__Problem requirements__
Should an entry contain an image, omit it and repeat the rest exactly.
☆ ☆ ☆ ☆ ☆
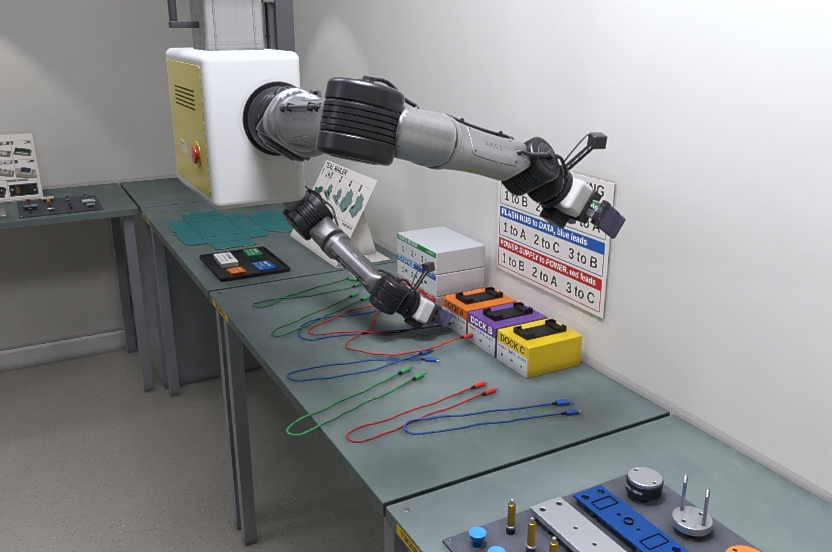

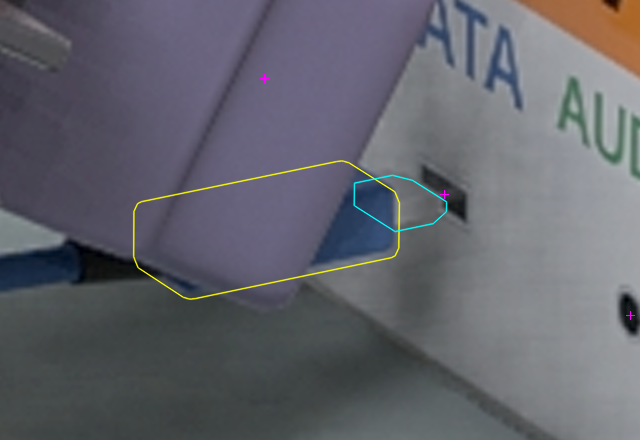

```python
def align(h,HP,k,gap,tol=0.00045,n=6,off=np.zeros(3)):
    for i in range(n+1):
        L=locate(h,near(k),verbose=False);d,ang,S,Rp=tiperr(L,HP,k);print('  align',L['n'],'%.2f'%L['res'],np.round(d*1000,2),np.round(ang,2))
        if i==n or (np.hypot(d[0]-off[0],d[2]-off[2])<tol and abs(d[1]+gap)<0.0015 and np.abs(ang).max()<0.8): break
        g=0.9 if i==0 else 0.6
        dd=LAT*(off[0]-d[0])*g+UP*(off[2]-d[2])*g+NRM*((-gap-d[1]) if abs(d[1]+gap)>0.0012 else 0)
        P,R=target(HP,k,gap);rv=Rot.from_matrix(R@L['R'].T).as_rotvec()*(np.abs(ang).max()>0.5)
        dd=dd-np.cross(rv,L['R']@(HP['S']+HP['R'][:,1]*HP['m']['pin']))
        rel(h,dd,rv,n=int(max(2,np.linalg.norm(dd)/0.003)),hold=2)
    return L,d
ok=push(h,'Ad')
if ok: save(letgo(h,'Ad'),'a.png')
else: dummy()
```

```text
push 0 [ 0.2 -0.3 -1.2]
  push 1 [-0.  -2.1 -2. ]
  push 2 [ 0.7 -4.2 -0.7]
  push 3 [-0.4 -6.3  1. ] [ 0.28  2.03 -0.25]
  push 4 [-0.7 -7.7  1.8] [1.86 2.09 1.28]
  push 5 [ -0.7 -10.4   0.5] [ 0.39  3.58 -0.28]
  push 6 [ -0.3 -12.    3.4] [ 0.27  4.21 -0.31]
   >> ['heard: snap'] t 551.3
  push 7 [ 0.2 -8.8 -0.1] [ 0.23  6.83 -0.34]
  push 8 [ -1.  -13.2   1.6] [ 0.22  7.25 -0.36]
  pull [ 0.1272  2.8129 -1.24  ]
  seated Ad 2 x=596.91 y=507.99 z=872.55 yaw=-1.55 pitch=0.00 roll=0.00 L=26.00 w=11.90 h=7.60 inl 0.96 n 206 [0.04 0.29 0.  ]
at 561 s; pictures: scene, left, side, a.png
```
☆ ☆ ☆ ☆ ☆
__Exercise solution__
```python
def align(h,HP,k,gap,tol=0.00045,n=6,off=np.zeros(3)):
    for i in range(n+1):
        L=locate(h,near(k),verbose=False);d,ang,S,Rp=tiperr(L,HP,k);print('  align',L['n'],'%.2f'%L['res'],np.round(d*1000,2),np.round(ang,2))
        if i==n or (np.hypot(d[0]-off[0],d[2]-off[2])<tol and abs(d[1]+gap)<0.0015 and np.abs(ang).max()<0.8): break
        g=0.9 if i==0 else 0.6
        dd=LAT*(off[0]-d[0])*g+UP*(off[2]-d[2])*g+NRM*((-gap-d[1]) if abs(d[1]+gap)>0.0012 else 0)
        P,R=target(HP,k,gap);rv=Rot.from_matrix(R@L['R'].T).as_rotvec()*(np.abs(ang).max()>0.5)
        dd=dd-np.cross(rv,L['R']@(HP['S']+HP['R'][:,1]*HP['m']['pin']))
        rel(h,dd,rv,n=int(max(2,np.linalg.norm(dd)/0.003)),hold=2)
    return L,d
ok=push(h,'Ad')
if ok: save(letgo(h,'Ad'),'a.png')
else: dummy()
```

```text
push 0 [ 0.2 -0.3 -1.2]
  push 1 [-0.  -2.1 -2. ]
  push 2 [ 0.7 -4.2 -0.7]
  push 3 [-0.4 -6.3  1. ] [ 0.28  2.03 -0.25]
  push 4 [-0.7 -7.7  1.8] [1.86 2.09 1.28]
  push 5 [ -0.7 -10.4   0.5] [ 0.39  3.58 -0.28]
  push 6 [ -0.3 -12.    3.4] [ 0.27  4.21 -0.31]
   >> ['heard: snap'] t 551.3
  push 7 [ 0.2 -8.8 -0.1] [ 0.23  6.83 -0.34]
  push 8 [ -1.  -13.2   1.6] [ 0.22  7.25 -0.36]
  pull [ 0.1272  2.8129 -1.24  ]
  seated Ad 2 x=596.91 y=507.99 z=872.55 yaw=-1.55 pitch=0.00 roll=0.00 L=26.00 w=11.90 h=7.60 inl 0.96 n 206 [0.04 0.29 0.  ]
at 561 s; pictures: scene, left, side, a.png
```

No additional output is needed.